4

I'm trying to substitute some values in a numpy masked array, but my mask is being dropped:

import numpy as np
a = np.ma.array([1, 2, 3, -1, 5], mask=[0, 0, 0, 1, 0])
a[a < 2] = 999

The result is:

masked_array(data = [999 2 3 999 5],
mask = [False False False False False],
fill_value = 999999)

But what I want is:

masked_array(data = [999 2 3 -- 5],
mask = [False False False  True False],
fill_value = 999999)

What am I doing wrong? I'm using Python 2.7 and numpy 1.7.1 on Ubuntu 13.10

2
  • 4
    This is a long-standing gotcha/design-bug/feature with masked arrays.

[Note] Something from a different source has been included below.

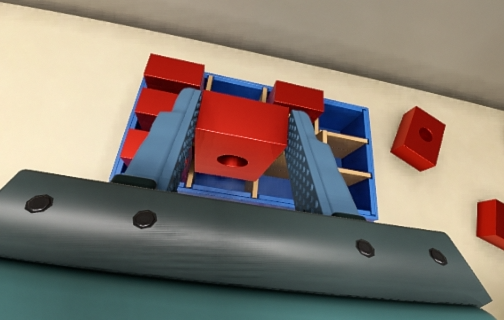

Basically, beware of assigning using boolean arrays when using masked arrays. A completely different (much cleaner) missing value system was added to numpy a few years back, but has been pulled back out until numpy 2.0 for various reasons. Commented Nov 13, 2013 at 15:13
  • @JoeKington, sigh. I suspected that. Commented Nov 13, 2013 at 15:24

1 Answer 1

4

I think you are not doing the substitution correctly, try this:

>>> import numpy as np
>>> a = np.ma.array([1, 2, 3, -1, 5], mask=[0, 0, 0, 1, 0])
>>> a.data[a < 2] = 999
>>> a
 masked_array(data = [999 2 3 -- 5],
         mask = [False False False  True False],
   fill_value = 999999)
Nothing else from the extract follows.